Los niños dejan de aprender la historia oral de sus ancestros, la compleja red de sus mitologías y su forma de entender el mundo, toda esa cultura maravillosa que debe pasar a las generaciones del futuro. Pero ahora van a escuelas donde hay televisión y es como si cambiaran de personalidad. Sydney Possuelo no les lleva imágenes de otros lugares ni les hace fotos ni les enseña su cámara. Dice que aún hay tribus en el Valle de Javari que nunca han tenido contacto con nadie ajeno a su mundo, y que desconoce sus nombres e idiomas, pero que prefiere dejarlos como están: felices, cazando y pescando, con la única visión de su propio mundo.

–¿Y usted cree que eso es justo y lógico?
–Esa es una pregunta que se hace mucha gente. ¿Les hacemos un favor a los pueblos amazónicos manteniéndolos aislados y embotellados como si fueran una curiosidad antropológica? ¿Es la ignorancia una ventaja o debería el gobierno del Brasil abrirles las puertas del siglo XXI y llevarles atención médica, tecnología y educación? Yo creo que el destino inevitable de todas estas tribus es entrar en contacto con el mundo.

–¿Es verdad que le ha pasado de todo en sus viajes?
–Sí, es algo inevitable en los territorios que yo suelo recorrer. He sufrido caídas, infecciones, torceduras, esguinces, me he roto el cráneo y me han picado toda clase de alimañas.
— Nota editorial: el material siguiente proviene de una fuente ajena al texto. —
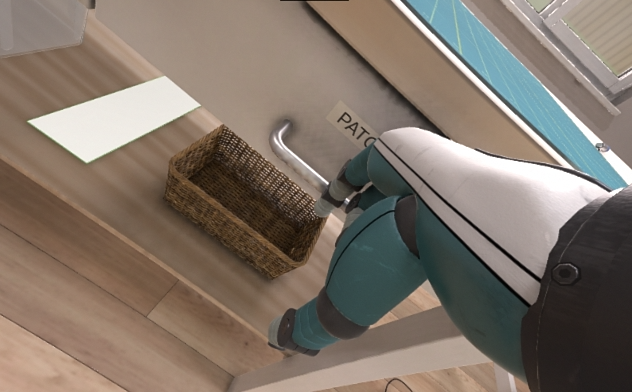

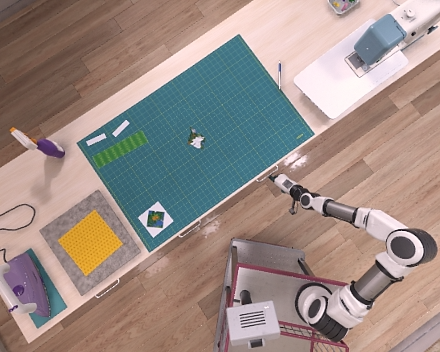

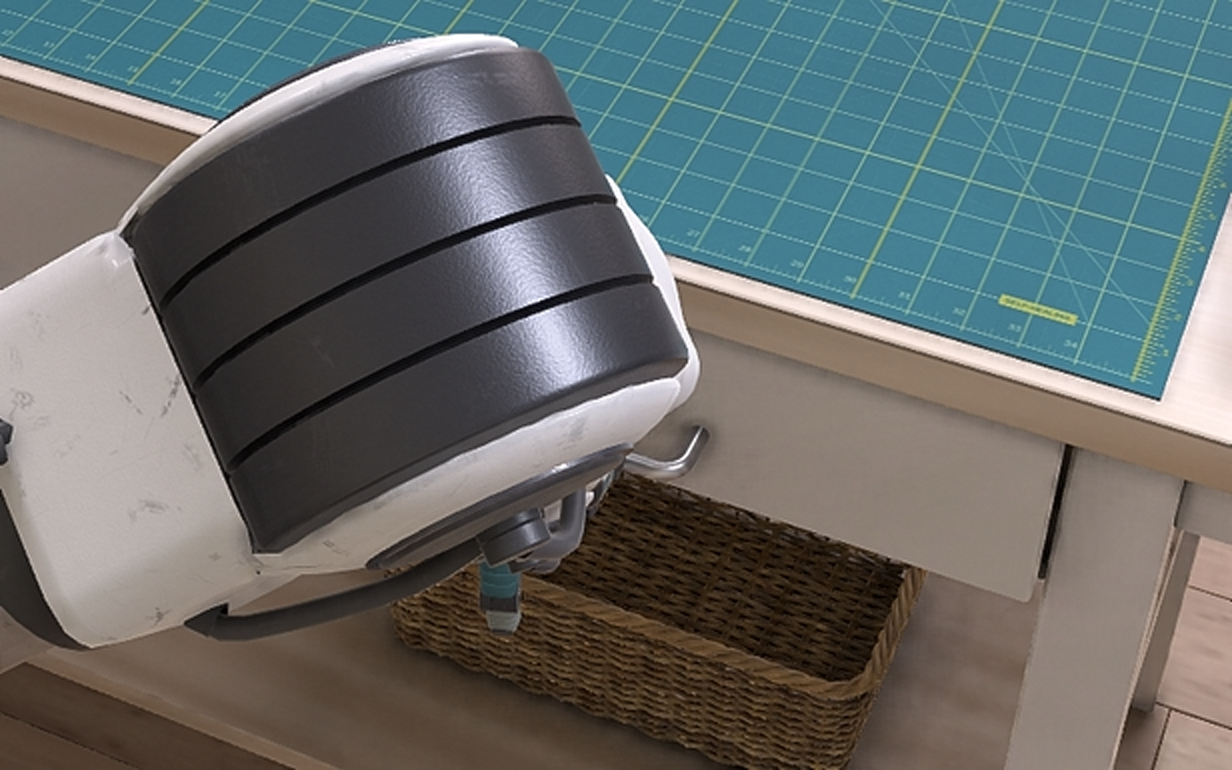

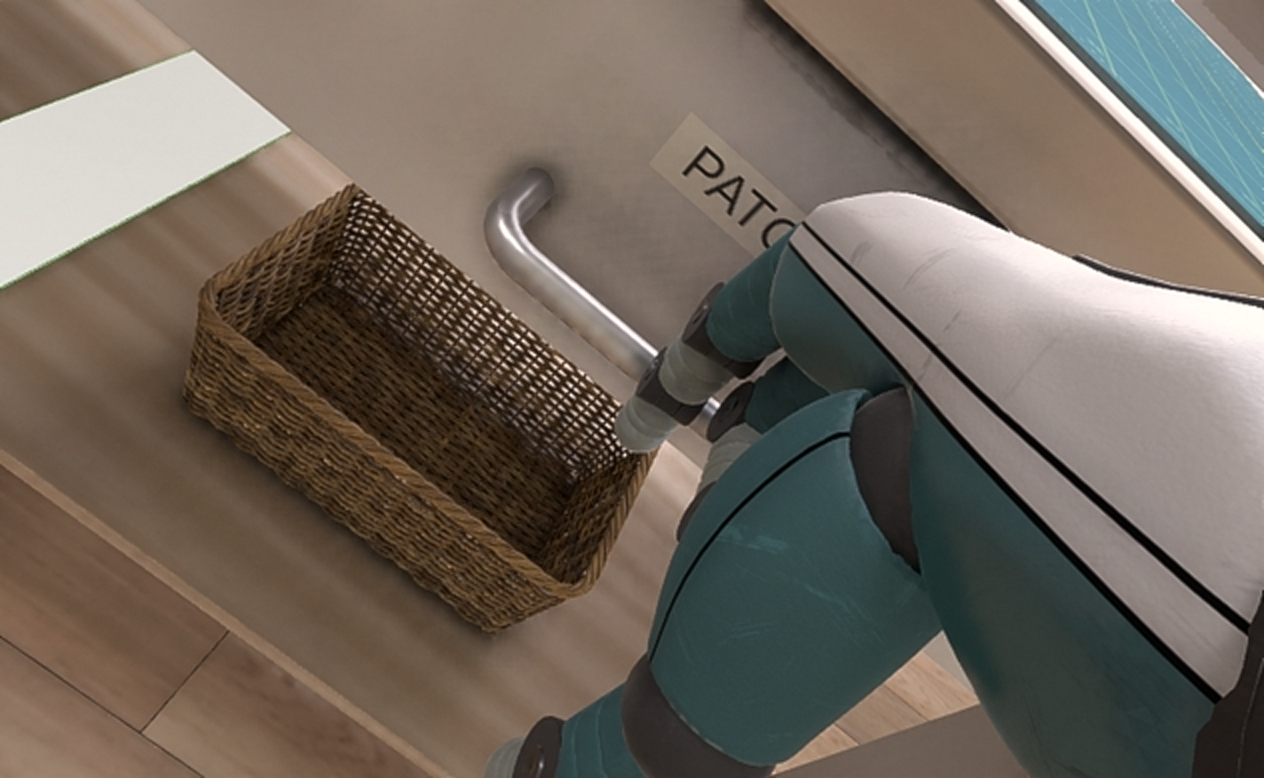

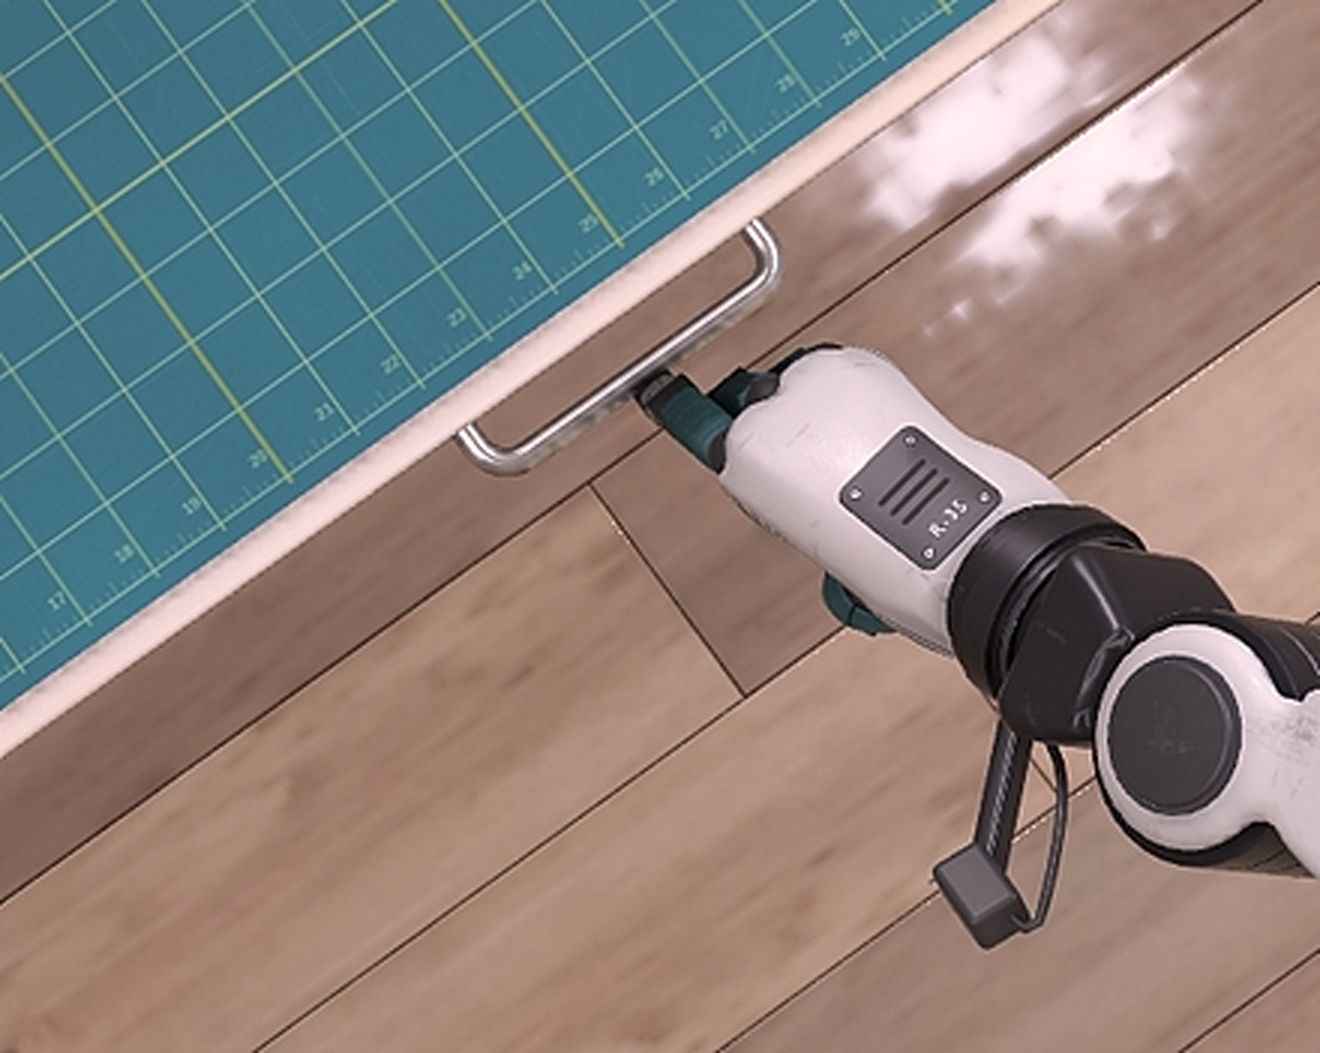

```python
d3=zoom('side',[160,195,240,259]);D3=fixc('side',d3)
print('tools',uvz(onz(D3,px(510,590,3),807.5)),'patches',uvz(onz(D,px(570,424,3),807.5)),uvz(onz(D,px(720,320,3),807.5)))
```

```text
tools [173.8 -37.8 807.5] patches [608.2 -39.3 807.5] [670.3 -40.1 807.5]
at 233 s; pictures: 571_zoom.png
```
En una ocasión el estómago se me infló como un balón y pasé atroces dolores por culpa de una infección, pero puedo decir que tengo mucha suerte porque por alguna razón soy inmune a la malaria, que es lo peor de todo.

PAUL RAFFAELE–¿Es cierto que usted no sabe conducir?
–Es cierto. Cuando era joven me gustaba tanto la velocidad que tomé la decisión de no conducir nunca porque sabía que me mataría si me ponía al volante de un coche. He tenido que inventar trucos para protegerme a mí mismo de mi deseo de correr riesgos extremos. La mejor protección es el miedo. Nunca me ha impedido hacer las cosas, pero por lo menos me ha hecho más cauteloso.

“No saben lo que es la electricidad; ni los coches, ni las carreteras, ni la penicilina, ni el agua corriente”

–¿Cuál es su próximo proyecto de trabajo?
–Mañana me voy al Congo a estudiar a los gorilas de montaña. Sólo quedan 700 ejemplares salvajes en el mundo, y casi todos están allí, no muy lejos del grupo que estudió en su momento Diane Fossey. A la vuelta pasaré por India para trabajar en un libro sobre caníbales en el río Ganges. Luego voy a México, siguiendo con ese mismo tema, para investigar sobre los aztecas, que eran grandes antropófagos. Después iré a África a trabajar en un estudio sobre leones y finalmente, a Nueva Guinea para asistir al festival de una tribu cuyos miembros consumen el cerebro de sus familiares muertos y están siendo víctimas de una enfermedad aparentemente a consecuencia de ello.

–¿Se iría usted a vivir con los caníbales?
–Me fascinan su cultura y sus costumbres, pero la vida con ellos no es fácil y no creo que pudiera pasar muchos meses allí, armado con arco y flechas, pendiente de la posible emboscada de otro clan. Imagínese tener que andar permanentemente armado para protegerte del riesgo de que te maten y te coman cada vez que abandonas la casa. Pero los korowai están acostumbrados. Es algo normal en su vida, como cruzar la calle de una gran ciudad o comprar el periódico en el quiosco lo es para nosotros.